When it is being made and worked on, engineered stone produces a lot of very small silica particles. Workers who inhale these are at risk of silicosis which is an incurable, progressively disabling and sometimes fatal lung disease. They can also get lung cancer.

In the UK thousands of kitchen installers saw, drill or grind slabs of this engineered stone as part of finishing, and installing worktops. The biggest exposure of course is in the manufacture of the slabs where workers are using bags of dust that can contain over 90% silica.

In Israel, where many of the worktops are made, about 300 workers have been found to have silicosis, including 22 patients who have undergone lung transplants. This means that people working with engineered stone make up over a half of all the lung transplants referrals in Israel.
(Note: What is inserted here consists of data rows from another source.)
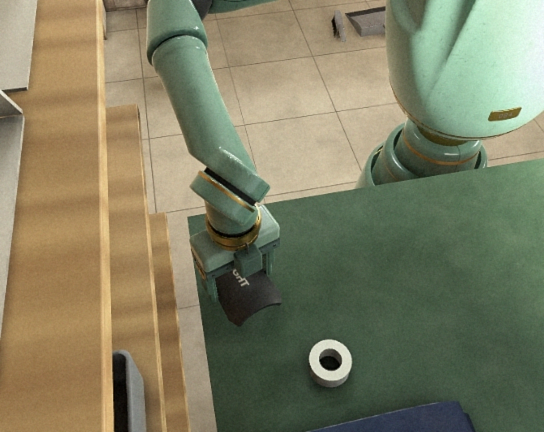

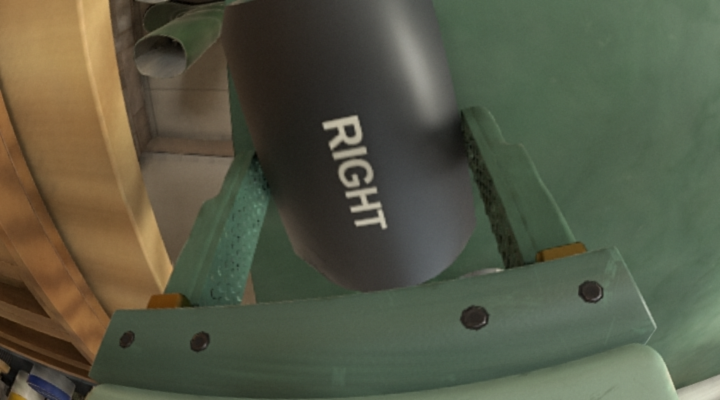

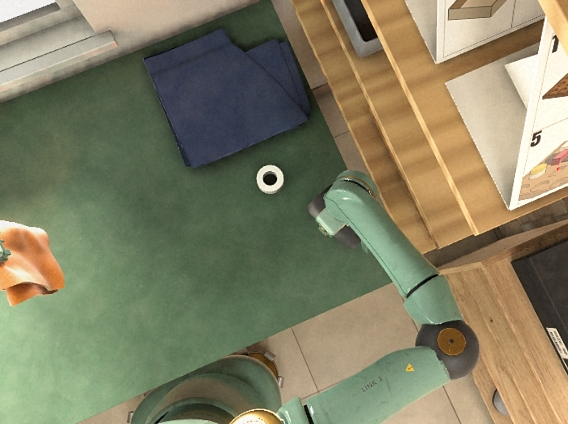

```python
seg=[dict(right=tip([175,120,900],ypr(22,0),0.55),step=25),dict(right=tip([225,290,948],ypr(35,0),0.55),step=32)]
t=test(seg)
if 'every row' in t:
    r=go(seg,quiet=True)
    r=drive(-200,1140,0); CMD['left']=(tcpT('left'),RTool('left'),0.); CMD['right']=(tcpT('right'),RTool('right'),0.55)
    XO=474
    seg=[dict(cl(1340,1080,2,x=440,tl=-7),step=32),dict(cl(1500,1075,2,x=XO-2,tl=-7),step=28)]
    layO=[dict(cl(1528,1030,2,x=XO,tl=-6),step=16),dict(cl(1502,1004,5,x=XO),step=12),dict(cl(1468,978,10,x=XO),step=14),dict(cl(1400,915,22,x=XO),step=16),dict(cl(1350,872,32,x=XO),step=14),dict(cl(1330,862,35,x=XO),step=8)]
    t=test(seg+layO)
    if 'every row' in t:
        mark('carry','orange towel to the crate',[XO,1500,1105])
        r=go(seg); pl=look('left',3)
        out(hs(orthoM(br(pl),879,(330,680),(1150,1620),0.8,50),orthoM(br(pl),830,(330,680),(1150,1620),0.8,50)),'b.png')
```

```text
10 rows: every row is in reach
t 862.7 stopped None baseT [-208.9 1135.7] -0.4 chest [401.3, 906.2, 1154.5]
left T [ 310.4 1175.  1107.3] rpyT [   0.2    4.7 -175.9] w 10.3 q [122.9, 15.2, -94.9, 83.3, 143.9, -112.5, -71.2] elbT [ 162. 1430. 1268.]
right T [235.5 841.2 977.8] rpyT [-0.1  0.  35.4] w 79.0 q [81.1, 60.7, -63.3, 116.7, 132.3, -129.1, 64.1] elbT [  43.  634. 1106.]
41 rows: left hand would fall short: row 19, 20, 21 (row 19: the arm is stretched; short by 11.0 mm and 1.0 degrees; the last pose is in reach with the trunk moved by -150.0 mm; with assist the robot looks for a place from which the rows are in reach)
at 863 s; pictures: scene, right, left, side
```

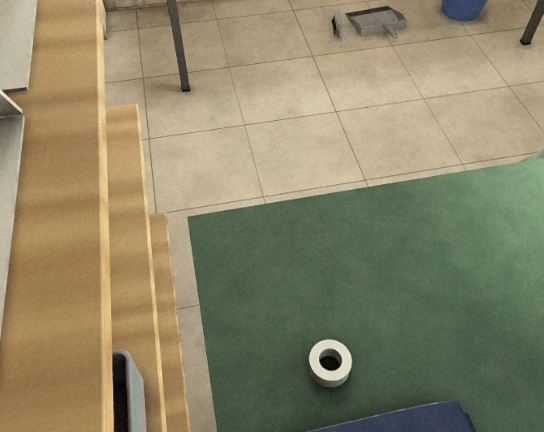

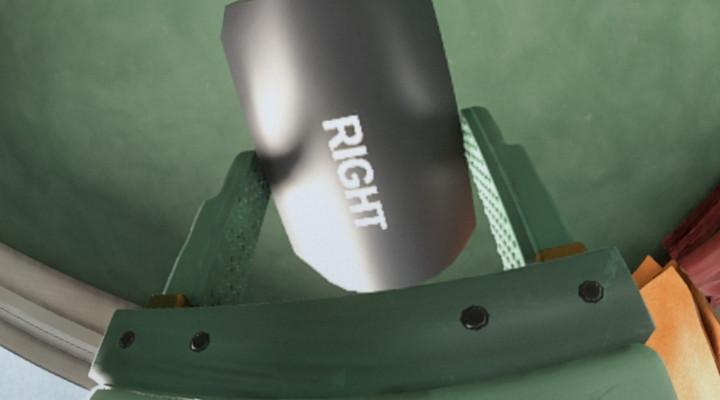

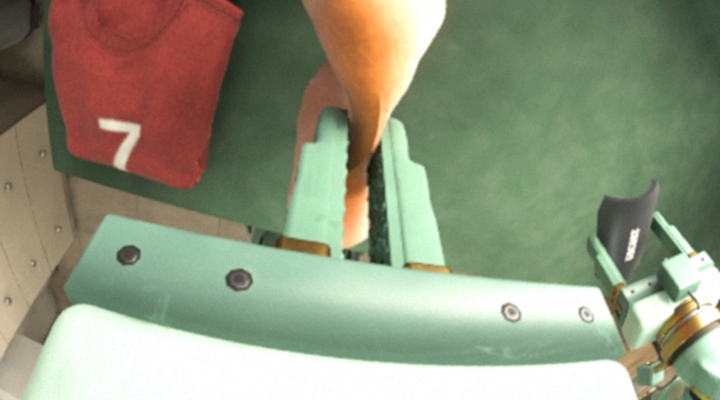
In 2013 a similar outbreak was found in Spain, which, is another big producer of these worktops. Cases are also being reported amongst kitchen fitters in Australia.

The biggest producers however are China and India where figures on the number who are being slowly killed by these new fashion statements are just not available. Nor do we know the number of people being exposed in the UK, however a large number are self-employed and so not covered by the health and safety at work act as they are exposing themselves, not others.
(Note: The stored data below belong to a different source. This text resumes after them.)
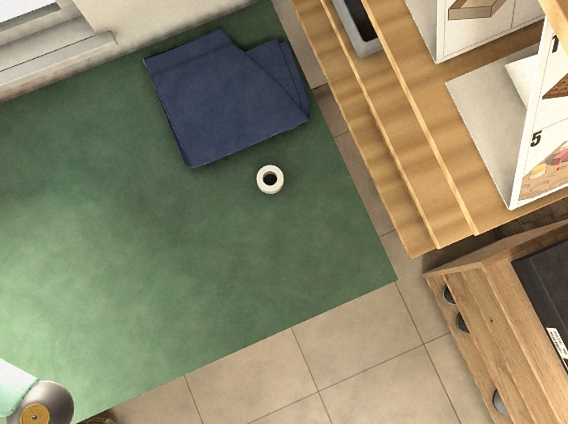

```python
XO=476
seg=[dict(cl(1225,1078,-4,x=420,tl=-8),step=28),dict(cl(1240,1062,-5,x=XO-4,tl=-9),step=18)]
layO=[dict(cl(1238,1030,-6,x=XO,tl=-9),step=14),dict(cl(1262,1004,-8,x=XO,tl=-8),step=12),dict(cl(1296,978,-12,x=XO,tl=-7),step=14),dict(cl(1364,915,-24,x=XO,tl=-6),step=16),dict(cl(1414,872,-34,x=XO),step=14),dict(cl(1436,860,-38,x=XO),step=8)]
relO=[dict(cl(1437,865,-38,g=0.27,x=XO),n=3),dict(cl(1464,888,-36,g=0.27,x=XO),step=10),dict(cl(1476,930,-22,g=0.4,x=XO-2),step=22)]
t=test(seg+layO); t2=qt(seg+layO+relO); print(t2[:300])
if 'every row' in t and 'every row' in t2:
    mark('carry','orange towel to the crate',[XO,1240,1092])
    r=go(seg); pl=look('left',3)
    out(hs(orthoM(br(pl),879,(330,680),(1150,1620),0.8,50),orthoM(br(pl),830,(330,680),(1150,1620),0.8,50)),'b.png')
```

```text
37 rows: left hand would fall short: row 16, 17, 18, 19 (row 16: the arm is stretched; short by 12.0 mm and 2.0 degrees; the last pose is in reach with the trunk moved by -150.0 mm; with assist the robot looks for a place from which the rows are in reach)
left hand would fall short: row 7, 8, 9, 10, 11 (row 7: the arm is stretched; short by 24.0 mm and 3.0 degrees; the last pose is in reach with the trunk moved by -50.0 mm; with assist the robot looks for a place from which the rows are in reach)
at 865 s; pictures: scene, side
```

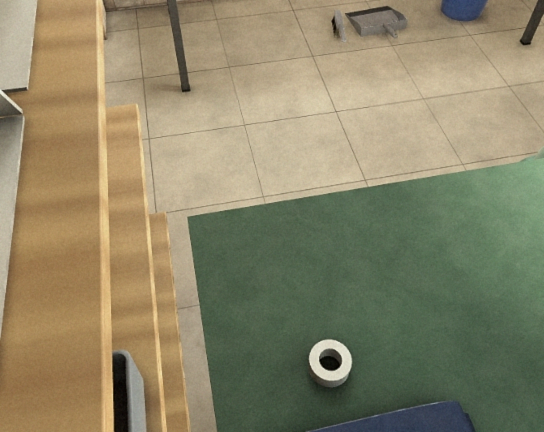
In the USA, a 2013 study showed that every person working in four kitchen shops using engineered stone were exposed to levels of silica well above the (then) legal maximum. Since then the legal level of exposure to silica in the US has been reduced and, earlier this year, the regulator issued a warning on the issue.

Here in the UK the legal maximum exposure limit remains twice that in the US, despite union attempts to get it reduced (see Hazards magazine). The HSE does have some advice on engineered stone on their website, but we need more than just a mention in a much longer leaflet which most kitchen installers are never likely to see. There is a case for an industry wide warning, as in the US, followed by an awareness campaign and inspection activity.

Deaths from silicosis have been falling over past decades as campaigns in the construction industry started to have an effect. However, given the rising popularity of this material, we face a new wave of workers lungs being destroyed by silica unless action is taken now to ensure that workers are made aware of the risks and proper precautions taken.

As for me, I phoned the kitchen company, who confirmed that they use “engineered stone”. I changed the order immediately.